I blew my breath out slowly.  She preferred John over me, always had done. “Not really,” I lied easily.  “Not much.”

“Likely story,” she huffed back at me. “How’s your brother?”

“Good. He has a job.  Do you want me to get mum for you?”

No, I do not want you to get her for me!” Grandma snapped waspishly.  “You can just tell her I called, and tell her I am not well, and tell her it’s about time she came and visited me!  Can you manage that, young man?”

“Course I can. I’ll tell her.”

“She got herself a fancy man yet?”

I smiled a little then.  I had known this was coming all right.  I stepped back and peered through the kitchen.  I could just about make out the top of her head out in the garden, as she pegged out the clothes.  “Yes, actually she has Grandma.  She has a new bloke.”

I heard the old woman suck in her breath, and I could picture her face perfectly then.  She’d have her whole body sucked up too, held upwards, her eyes bulging in her wrinkled face, her lips screwed up so tight they’d vanish completely.  I could see her shaking her head and waggling her finger.  She would be so incensed, so proved right, that she wouldn’t even be able to breathe until she remembered to release her scorn.  “I knew it!” she squealed finally. “I knew it wouldn’t take her long!  And I thought she moved you there to get away from bloody men!  Bad apple is he, eh?  You better tell me Daniel, before it all blows up in her face again.  Who is he then, eh?”

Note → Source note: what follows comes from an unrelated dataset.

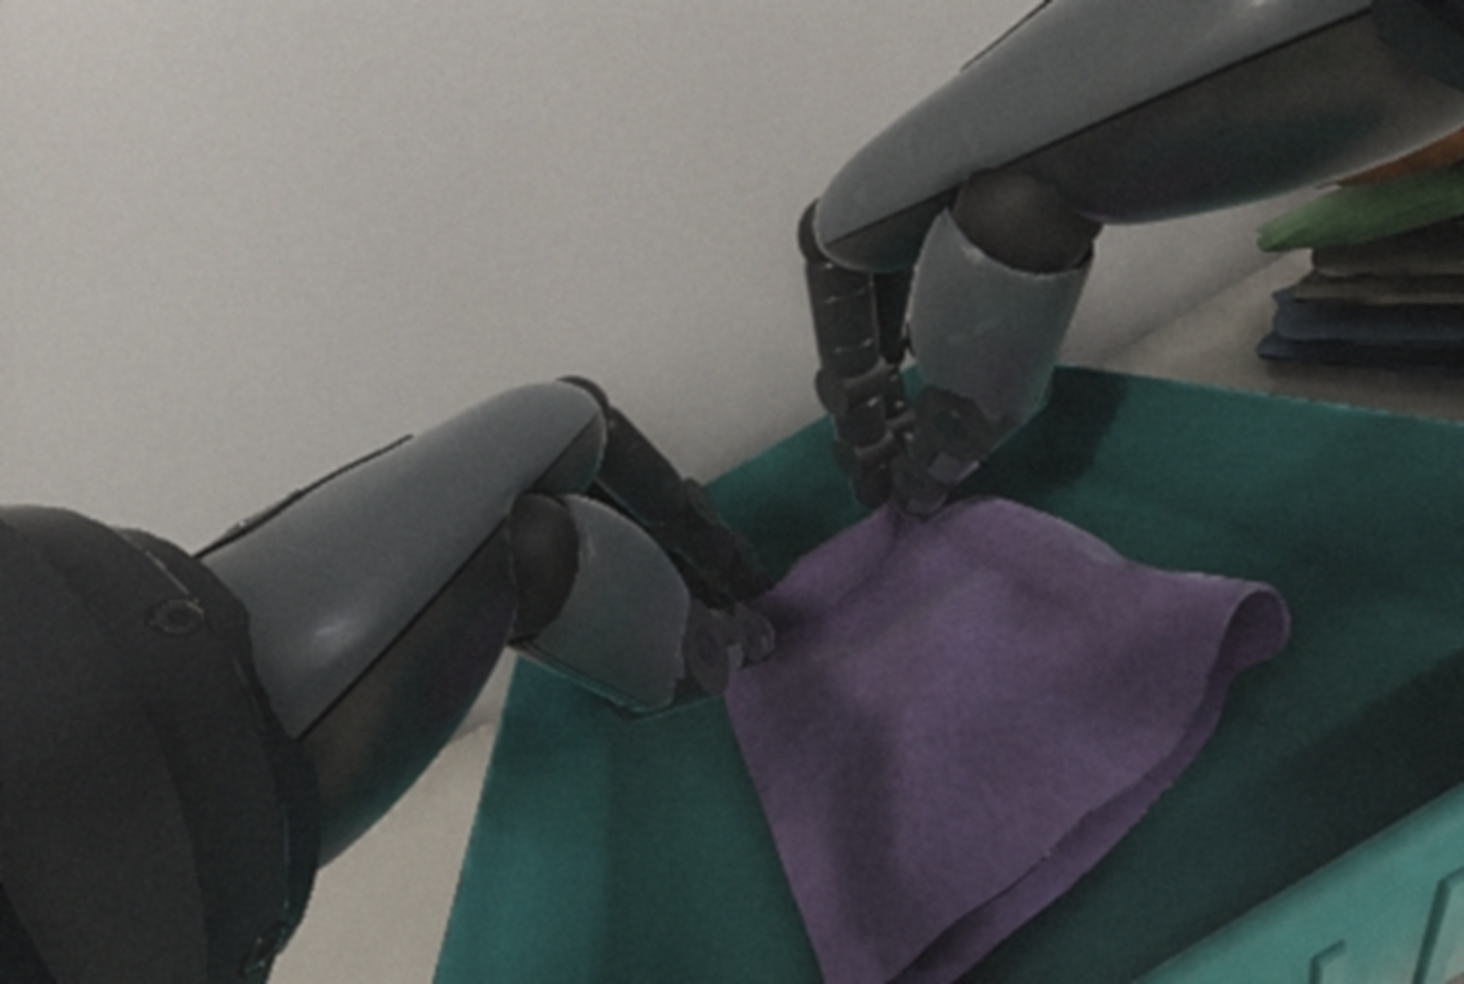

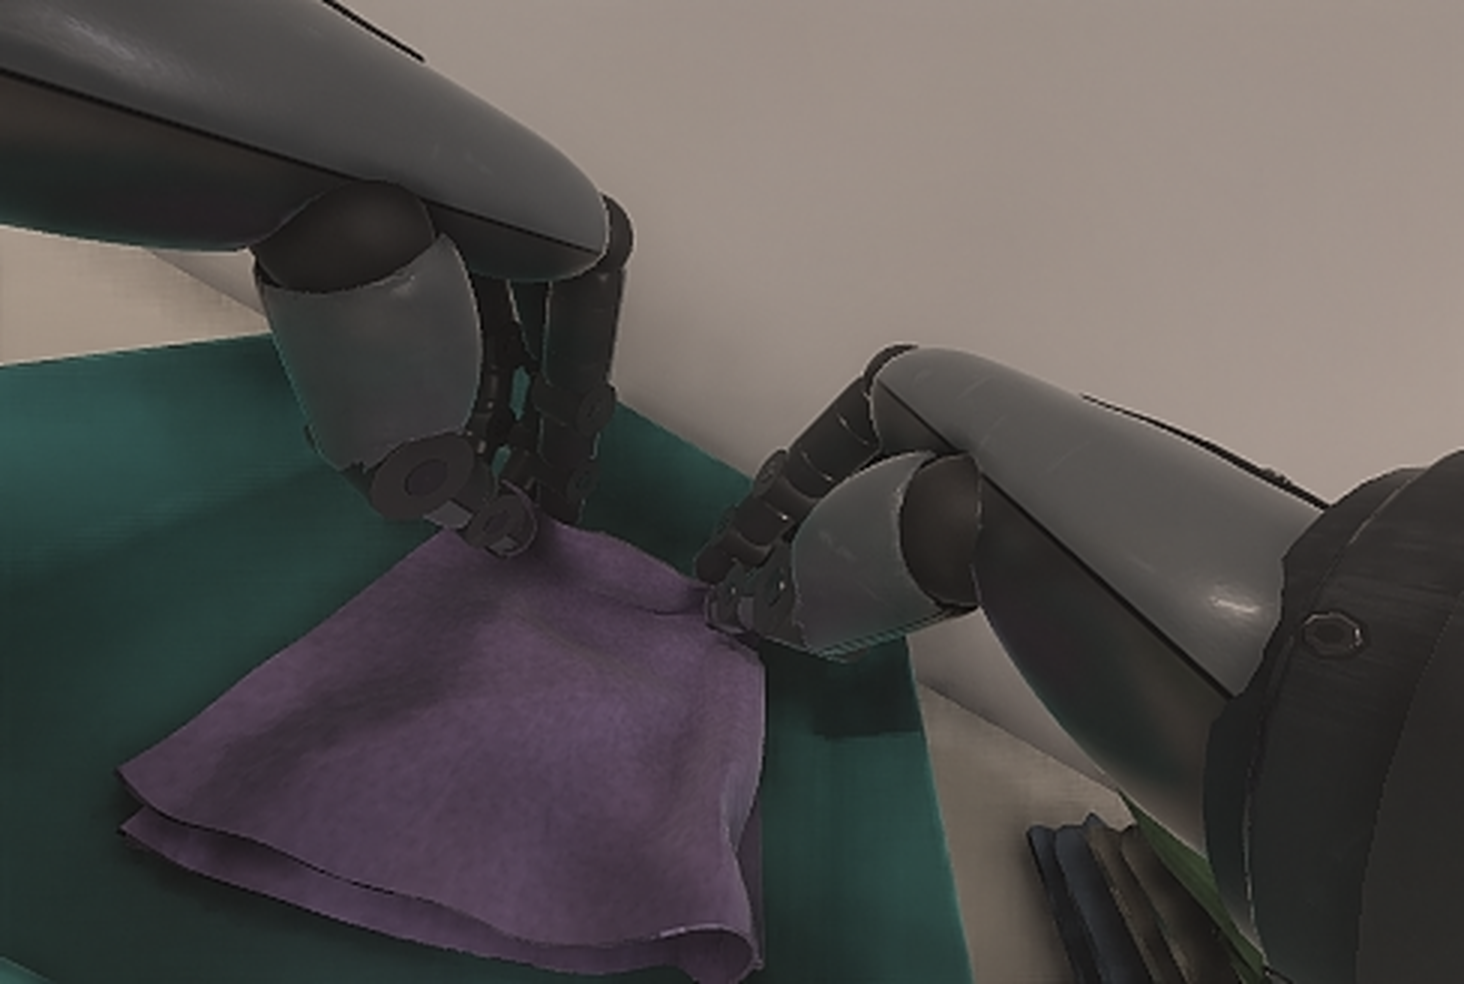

“Car salesman,” I told her.  I half regretted telling her now.  I had just done yet another thing to piss my mother off, and on top of that, my grandmothers attitude was starting to make me feel sorry for my mum.  “He’s okay actually,” I added as an afterthought. “Better than the last one.”

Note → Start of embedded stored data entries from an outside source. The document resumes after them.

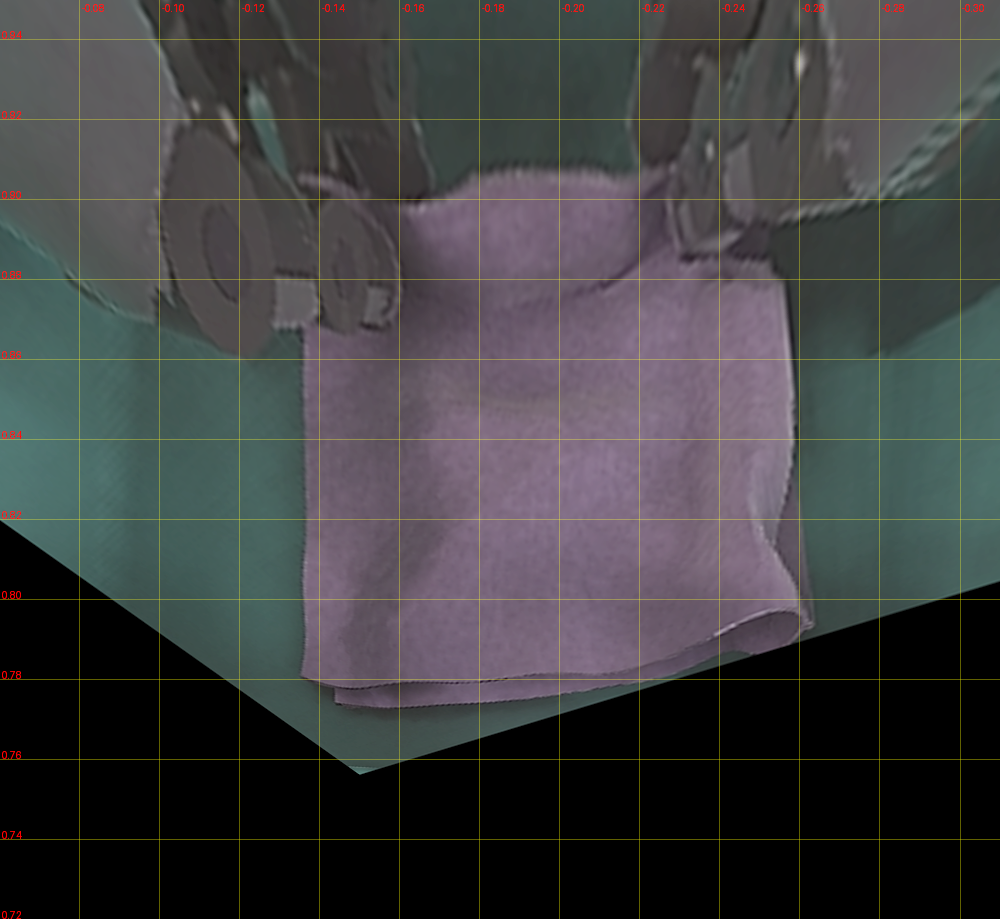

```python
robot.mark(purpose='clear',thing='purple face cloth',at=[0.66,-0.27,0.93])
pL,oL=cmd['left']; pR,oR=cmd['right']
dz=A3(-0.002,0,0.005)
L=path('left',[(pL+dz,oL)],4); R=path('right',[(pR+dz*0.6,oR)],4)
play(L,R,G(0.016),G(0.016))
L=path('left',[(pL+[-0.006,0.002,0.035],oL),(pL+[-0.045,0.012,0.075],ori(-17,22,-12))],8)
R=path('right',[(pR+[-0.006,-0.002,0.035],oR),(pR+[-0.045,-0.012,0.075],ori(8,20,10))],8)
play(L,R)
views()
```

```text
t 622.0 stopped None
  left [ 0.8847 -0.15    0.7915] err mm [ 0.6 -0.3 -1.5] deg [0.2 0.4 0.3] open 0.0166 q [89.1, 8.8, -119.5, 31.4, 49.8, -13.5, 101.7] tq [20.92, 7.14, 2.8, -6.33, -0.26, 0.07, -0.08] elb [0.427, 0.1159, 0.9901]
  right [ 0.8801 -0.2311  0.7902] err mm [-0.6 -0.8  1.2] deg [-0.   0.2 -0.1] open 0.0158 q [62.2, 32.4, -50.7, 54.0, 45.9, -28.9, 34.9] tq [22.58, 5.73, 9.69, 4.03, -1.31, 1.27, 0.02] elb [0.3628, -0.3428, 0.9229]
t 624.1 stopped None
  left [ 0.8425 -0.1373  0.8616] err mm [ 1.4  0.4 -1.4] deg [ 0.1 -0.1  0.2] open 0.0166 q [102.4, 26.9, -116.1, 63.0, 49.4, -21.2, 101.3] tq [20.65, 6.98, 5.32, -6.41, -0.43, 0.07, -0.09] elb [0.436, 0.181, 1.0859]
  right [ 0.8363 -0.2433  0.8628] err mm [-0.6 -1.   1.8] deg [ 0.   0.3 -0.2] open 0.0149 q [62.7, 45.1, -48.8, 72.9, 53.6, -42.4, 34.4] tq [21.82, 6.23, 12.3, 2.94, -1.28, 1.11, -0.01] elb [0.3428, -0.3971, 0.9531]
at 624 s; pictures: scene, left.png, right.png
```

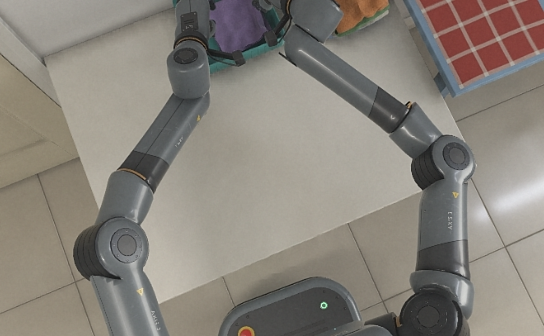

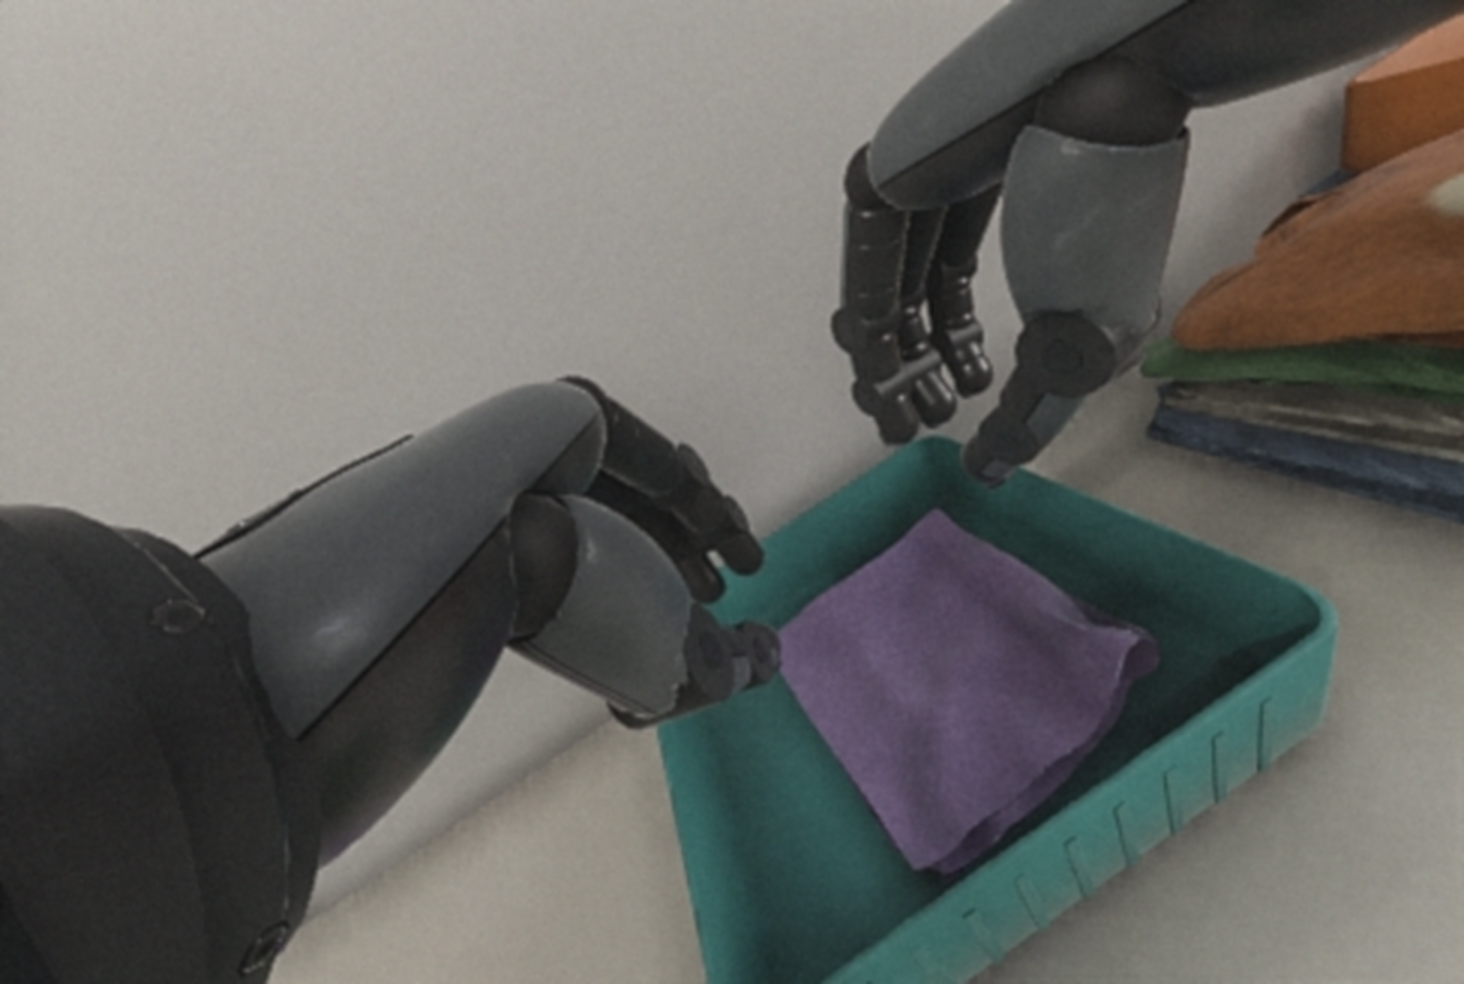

“Well I’m not impressed, you can tell her that.  Not one little bit!  She’s always been the same, your mother, one after the bloody other!  About time she grew up and learnt her lesson!  I have to go now Daniel, my soap is about to start.  You make sure you tell her I called, all right?  Tell her I called, and I want her to come and see me as soon as possible!”

She hung up and I lingered in the hallway, watching my mother in the garden.  I could see her hanging my school trousers onto the line, her hair in her face and pegs jammed in her mouth.  I didn’t understand much about her relationship with her own mother, except that it was not good, and never had been.  Grandma lived in a nursing home down in Cornwall, and visiting her was this twice yearly pilgrimage of duty, rather than love.  My mother would visibly stiffen at the mere mention of the woman.

Dressed, and feeling increasingly sorry for myself, I made a start on the kitchen.  John  couldn’t resist smirking, as I pulled on the rubber gloves my mother had laid out for me.  “Shut up and go to work,” I told him with a snarl. “Did you even know the bloke who runs that place is a Nazi?”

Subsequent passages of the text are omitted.